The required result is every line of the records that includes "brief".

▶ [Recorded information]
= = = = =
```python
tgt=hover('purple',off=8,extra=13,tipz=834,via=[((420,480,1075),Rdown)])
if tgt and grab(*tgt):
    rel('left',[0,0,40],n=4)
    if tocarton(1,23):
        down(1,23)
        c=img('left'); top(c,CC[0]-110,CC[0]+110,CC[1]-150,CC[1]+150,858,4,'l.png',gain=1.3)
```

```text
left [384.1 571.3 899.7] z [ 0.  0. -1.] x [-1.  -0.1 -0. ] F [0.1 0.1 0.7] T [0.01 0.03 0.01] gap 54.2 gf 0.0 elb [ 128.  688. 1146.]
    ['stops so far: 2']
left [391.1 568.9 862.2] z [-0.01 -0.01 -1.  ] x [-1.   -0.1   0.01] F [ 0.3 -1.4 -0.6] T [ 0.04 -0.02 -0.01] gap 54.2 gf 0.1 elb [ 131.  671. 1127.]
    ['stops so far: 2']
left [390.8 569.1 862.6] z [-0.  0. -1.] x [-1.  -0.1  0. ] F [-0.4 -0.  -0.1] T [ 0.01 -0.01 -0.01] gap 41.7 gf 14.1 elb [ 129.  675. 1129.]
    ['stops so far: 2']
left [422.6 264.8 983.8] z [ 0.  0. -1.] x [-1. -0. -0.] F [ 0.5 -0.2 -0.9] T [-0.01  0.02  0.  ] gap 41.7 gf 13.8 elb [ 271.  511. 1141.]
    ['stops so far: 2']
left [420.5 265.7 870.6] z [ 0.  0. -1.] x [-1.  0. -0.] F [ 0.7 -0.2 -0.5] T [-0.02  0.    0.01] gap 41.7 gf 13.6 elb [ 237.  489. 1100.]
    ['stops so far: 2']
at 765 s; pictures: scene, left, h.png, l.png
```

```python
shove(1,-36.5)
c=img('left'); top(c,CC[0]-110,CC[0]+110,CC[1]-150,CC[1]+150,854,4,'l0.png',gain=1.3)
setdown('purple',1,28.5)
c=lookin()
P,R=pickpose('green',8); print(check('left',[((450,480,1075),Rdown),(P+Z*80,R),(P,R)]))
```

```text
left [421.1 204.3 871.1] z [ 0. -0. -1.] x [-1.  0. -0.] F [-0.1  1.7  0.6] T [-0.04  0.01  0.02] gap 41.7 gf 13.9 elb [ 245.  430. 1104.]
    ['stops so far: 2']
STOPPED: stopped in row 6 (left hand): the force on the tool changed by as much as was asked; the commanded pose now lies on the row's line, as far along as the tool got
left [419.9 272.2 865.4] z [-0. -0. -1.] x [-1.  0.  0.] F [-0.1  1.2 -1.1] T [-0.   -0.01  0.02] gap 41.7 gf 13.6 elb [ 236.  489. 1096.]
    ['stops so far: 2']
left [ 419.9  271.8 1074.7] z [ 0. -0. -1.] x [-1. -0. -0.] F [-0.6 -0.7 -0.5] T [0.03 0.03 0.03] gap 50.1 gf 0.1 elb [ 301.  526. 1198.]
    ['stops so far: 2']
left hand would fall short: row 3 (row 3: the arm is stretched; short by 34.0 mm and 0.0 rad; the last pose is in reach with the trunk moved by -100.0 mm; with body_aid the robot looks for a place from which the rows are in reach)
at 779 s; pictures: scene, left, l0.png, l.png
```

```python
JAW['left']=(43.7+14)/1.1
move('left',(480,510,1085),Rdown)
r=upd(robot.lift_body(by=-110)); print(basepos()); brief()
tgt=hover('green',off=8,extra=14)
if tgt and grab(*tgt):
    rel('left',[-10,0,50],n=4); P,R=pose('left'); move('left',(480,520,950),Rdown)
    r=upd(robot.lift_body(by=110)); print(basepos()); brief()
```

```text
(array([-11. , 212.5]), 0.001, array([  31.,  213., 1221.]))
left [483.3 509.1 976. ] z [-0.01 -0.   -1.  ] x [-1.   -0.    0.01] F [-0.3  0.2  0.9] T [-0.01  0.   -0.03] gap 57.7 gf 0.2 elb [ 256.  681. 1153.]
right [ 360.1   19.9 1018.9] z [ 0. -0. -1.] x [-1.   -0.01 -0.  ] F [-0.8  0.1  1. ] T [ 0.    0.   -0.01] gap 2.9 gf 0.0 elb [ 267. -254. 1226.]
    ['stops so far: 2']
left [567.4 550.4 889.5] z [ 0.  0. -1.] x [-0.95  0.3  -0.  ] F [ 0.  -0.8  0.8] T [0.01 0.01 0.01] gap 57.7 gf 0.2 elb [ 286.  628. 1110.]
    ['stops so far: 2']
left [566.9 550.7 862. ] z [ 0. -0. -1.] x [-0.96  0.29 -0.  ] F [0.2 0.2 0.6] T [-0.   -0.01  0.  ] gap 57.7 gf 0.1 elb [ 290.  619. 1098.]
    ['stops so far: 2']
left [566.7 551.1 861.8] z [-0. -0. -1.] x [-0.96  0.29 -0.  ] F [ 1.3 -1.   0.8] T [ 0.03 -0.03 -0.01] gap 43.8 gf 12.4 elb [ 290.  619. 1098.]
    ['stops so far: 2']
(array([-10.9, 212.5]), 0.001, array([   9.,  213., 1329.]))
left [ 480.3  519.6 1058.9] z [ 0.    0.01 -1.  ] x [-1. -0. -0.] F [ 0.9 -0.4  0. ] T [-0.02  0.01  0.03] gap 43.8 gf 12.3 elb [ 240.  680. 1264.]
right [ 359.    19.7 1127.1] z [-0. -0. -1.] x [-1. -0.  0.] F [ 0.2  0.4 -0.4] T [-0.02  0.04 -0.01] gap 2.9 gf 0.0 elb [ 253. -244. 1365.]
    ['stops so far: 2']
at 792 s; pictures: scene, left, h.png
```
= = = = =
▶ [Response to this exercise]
r=upd(robot.lift_body(by=-110)); print(basepos()); brief()
    r=upd(robot.lift_body(by=110)); print(basepos()); brief()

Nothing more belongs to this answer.